Pergunta. Faltam poucos dias para a eleição no Banco Interamericano de Desenvolvimento (BID). O senhor acredita que ela acontecerá?

Resposta. Uma eleição tem de acontecer. Do contrário o banco fica no limbo, sem liderança. Para adiar legitimamente uma eleição seria necessária uma resolução com a maioria dos países e fixar uma nova data para a eleição. Em 9 de julho, todos os países do banco propuseram, por unanimidade, o dia 12 de setembro como a data da eleição do BID. Essa data está entre 27 de agosto, que foi a eleição para presidente do Banco Africano de Desenvolvimento, e 7 de outubro, que será a eleição do presidente do Banco Europeu de Reconstrução e Desenvolvimento. O que estamos ouvindo é a narrativa criada pela imprensa e alguns países sobre como sequestrar o voto neste momento. No entanto, isso não cria um adiamento nem uma nova data para a eleição, é simplesmente uma tática de curto prazo para perder tempo, mas as consequências seriam muito importantes. Se a eleição não ocorrer antes de 1º de outubro, o banco fica com um presidente interino que é o advogado do banco e, ironicamente, é um norte-americano. Mas deixa o banco sem mandato, sem objetivos, sem mobilizar recursos, sem atender às necessidades da região e com uma falta de perspectivas na governança que poderia provocar um rebaixamento da classificação de crédito.

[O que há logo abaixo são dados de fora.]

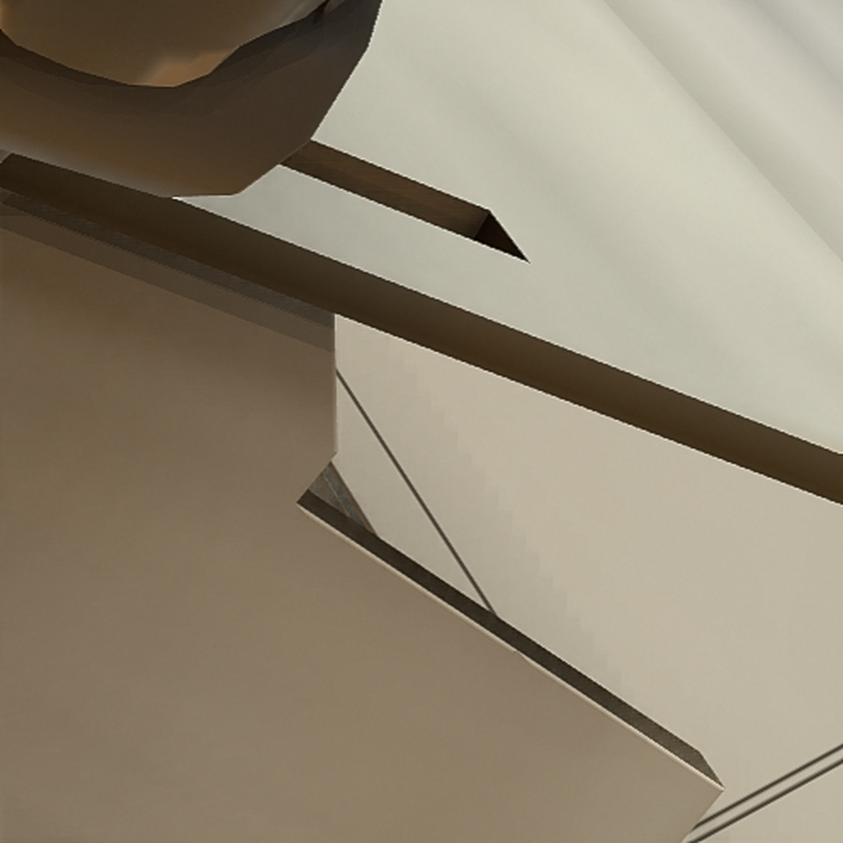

P. E o que a administração dos EUA faria se isso acontecer?

R. A eleição tem de acontecer. Deixar um banco paralisado, em um limbo, não apenas seria inaceitável para os Estados Unidos, como também para a maioria dos acionistas. O banco precisará de maioria para uma nova resolução com uma nova data. Já sabemos que isso não vai acontecer porque a maioria já disse em um comunicado que quer que a eleição aconteça no dia 12 de setembro. De uma forma ou de outra, para governar como uma instituição, é necessário um projeto majoritário. As eleições do BID têm sido muito disputadas. Em 2005, quando Luis Alberto Moreno venceu, recebeu 56% dos votos e 44% dos acionistas se opuseram. Se esses 44%, em vez de votar contra ou a favor de seu candidato, simplesmente tentassem táticas minoritárias para negar o quórum, não teria acontecido uma eleição.

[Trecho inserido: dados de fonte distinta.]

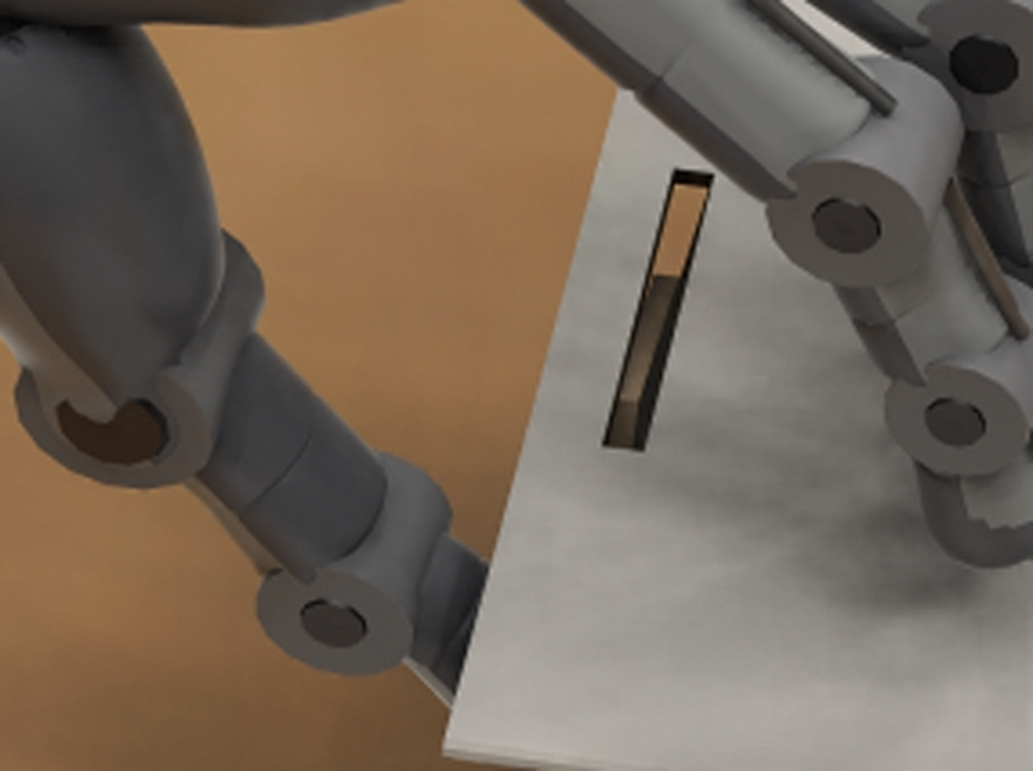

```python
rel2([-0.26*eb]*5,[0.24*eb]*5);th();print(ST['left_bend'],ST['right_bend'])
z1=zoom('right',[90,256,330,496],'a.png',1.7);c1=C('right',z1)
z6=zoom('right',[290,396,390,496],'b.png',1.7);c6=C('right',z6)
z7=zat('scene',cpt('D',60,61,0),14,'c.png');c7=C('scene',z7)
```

P. Mas essa tática, em todo caso, só precisa de 25% de apoio (para que não haja quórum suficiente) e parece que não há.

R. O único país que se declarou a favor de uma tática de quórum para sequestrar um processo eleitoral em setembro é a Argentina. Outros países, como Chile, Costa Rica e México, anunciaram que apoiam um adiamento, o que significa uma resolução aprovada por maioria e uma nova data.

P. O senhor não está desapontado com a posição do México, depois da boa sintonia demonstrada na visita do presidente Andrés Manuel López Obrador?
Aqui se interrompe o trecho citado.